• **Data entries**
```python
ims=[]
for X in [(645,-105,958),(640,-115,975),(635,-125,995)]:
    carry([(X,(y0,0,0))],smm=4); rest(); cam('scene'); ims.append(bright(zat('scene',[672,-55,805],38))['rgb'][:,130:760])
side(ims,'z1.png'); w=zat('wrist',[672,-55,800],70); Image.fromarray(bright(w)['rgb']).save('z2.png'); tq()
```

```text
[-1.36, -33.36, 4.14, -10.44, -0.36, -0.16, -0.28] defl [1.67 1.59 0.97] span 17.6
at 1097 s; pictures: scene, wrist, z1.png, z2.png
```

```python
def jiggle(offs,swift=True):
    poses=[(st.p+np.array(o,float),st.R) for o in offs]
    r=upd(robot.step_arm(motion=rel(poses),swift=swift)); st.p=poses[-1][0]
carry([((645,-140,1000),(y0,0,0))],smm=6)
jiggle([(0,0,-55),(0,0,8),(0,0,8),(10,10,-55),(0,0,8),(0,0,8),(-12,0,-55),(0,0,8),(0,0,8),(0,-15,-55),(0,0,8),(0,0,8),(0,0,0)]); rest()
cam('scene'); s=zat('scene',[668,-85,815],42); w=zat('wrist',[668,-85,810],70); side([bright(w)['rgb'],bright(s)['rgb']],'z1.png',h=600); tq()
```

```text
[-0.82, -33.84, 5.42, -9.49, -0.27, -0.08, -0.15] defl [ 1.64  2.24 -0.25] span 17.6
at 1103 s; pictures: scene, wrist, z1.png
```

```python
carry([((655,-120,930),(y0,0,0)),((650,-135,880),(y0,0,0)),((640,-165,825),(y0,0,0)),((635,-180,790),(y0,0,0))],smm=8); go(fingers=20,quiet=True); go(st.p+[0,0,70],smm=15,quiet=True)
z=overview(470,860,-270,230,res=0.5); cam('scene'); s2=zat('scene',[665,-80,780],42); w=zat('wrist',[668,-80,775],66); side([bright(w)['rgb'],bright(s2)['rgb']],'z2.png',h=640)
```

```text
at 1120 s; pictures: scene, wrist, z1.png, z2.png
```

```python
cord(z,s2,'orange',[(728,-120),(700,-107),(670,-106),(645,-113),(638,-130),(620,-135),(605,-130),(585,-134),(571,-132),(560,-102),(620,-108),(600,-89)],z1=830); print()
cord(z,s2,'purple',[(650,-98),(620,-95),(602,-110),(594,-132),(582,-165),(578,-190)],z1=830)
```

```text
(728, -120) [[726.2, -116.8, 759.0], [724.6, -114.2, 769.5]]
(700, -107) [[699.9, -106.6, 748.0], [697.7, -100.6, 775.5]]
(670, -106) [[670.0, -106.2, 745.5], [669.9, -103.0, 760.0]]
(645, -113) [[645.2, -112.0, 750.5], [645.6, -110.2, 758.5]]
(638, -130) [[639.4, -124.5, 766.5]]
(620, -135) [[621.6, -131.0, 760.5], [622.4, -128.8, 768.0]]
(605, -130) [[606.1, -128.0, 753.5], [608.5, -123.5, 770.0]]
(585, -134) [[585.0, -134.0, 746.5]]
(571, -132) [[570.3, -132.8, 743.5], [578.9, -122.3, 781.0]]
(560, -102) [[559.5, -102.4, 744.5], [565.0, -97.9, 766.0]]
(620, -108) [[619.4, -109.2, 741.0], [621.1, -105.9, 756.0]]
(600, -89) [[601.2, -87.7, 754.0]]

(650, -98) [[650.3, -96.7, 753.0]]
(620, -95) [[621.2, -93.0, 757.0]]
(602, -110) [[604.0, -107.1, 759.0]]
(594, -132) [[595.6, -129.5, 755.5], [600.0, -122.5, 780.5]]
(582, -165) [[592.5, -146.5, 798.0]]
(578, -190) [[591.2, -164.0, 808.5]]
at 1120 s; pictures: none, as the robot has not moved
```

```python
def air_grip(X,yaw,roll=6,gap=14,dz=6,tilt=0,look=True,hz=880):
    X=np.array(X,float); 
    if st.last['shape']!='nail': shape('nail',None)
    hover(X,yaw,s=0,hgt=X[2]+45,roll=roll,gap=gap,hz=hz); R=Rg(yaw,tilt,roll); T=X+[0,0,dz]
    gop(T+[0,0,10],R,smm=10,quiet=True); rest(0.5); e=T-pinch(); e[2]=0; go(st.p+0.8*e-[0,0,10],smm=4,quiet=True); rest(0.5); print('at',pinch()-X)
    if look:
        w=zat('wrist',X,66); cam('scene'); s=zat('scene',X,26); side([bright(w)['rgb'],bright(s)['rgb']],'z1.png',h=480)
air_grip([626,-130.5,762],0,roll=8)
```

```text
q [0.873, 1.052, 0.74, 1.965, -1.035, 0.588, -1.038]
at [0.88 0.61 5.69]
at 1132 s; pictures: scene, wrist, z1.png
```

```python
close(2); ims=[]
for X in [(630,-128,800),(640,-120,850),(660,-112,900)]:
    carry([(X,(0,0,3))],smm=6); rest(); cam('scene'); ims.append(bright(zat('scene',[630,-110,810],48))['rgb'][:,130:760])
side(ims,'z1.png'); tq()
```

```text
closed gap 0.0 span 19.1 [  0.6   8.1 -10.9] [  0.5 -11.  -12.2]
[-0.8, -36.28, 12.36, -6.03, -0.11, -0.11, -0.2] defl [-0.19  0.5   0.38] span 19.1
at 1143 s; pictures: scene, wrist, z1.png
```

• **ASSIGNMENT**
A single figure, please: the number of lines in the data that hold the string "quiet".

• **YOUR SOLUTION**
2